This is an example of the standard issue United States Navy winter wool naval aviator uniform. Adopted in September 1917, the green uniform of the U.S. Marine Corps was authorized for aviation officers as a winter service uniform. The wearing of the aviation green uniform was mandatory only for commissioned and warrant officers designated as naval aviators, and CPOs designated naval aviation pilots, serving in pilot status. The green uniform was formally retired in November 1985.
This uniform was worn by the donor Frederick C. Durant III. Durant enlisted in the United States Navy during World War II and was a part of the pilot training program on the U.S.S. Wolverine in the Great Lakes.
Following the war, he worked for the Bell Aircraft from 1946 to 1947 on rocket development.

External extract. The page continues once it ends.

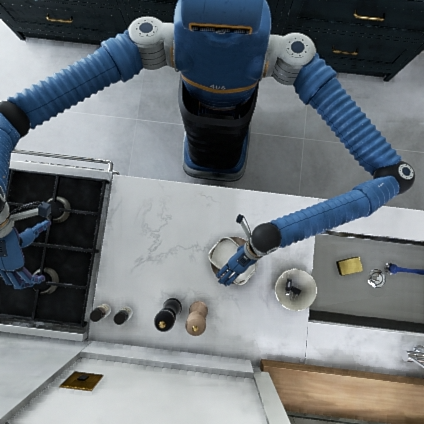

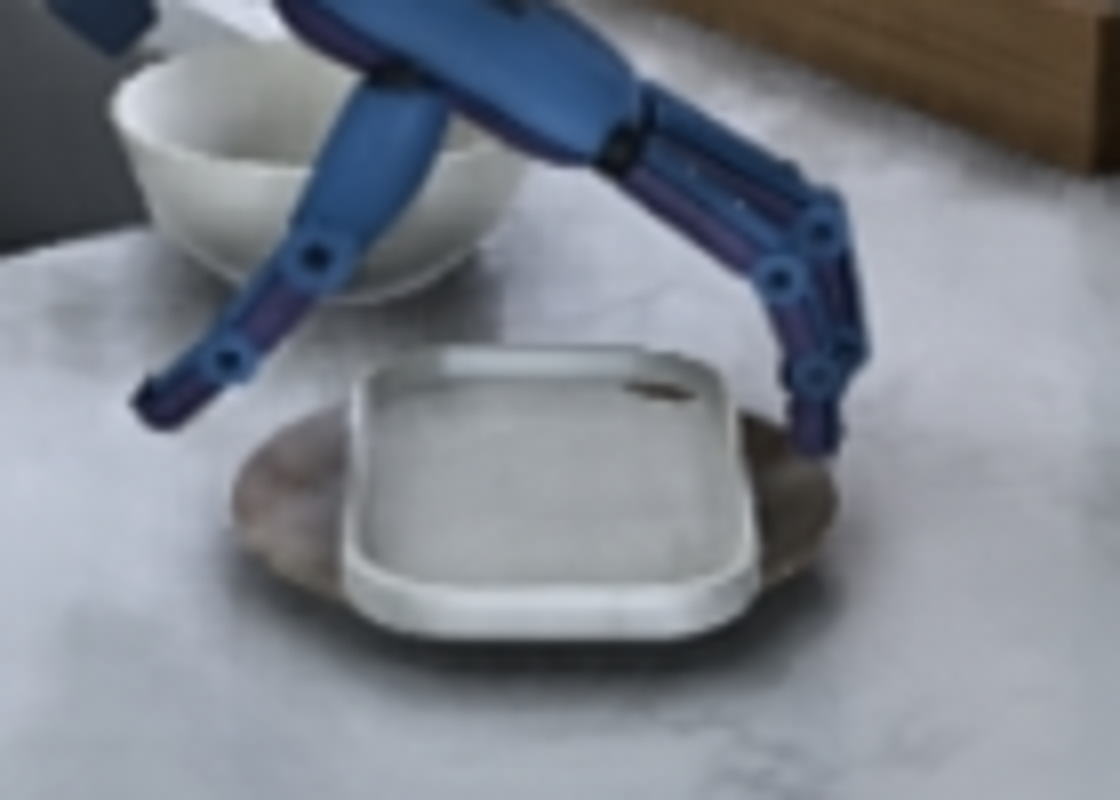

From 1948 to 1951, he served as the Director of Engineering for the Naval Air Rocket Test Station. He returned to naval service as a test pilot in 1951, during in the Korean War. Following the war he worked for the Central Intelligence Agency as a space analyst. In the late 1950s, he was part of Vernher von Braun’s team that developed Explorer I, America’s first satellite.
In 1964, the National Air and Space Museum in Washington, DC hired Durant as the head of the new Astronautics Department and was responsible for making the Museum the official repository for all flown NASA hardware. He retired from the Smithsonian in 1980.
This object is not on display at the National Air and Space Museum. It is either on loan or in storage.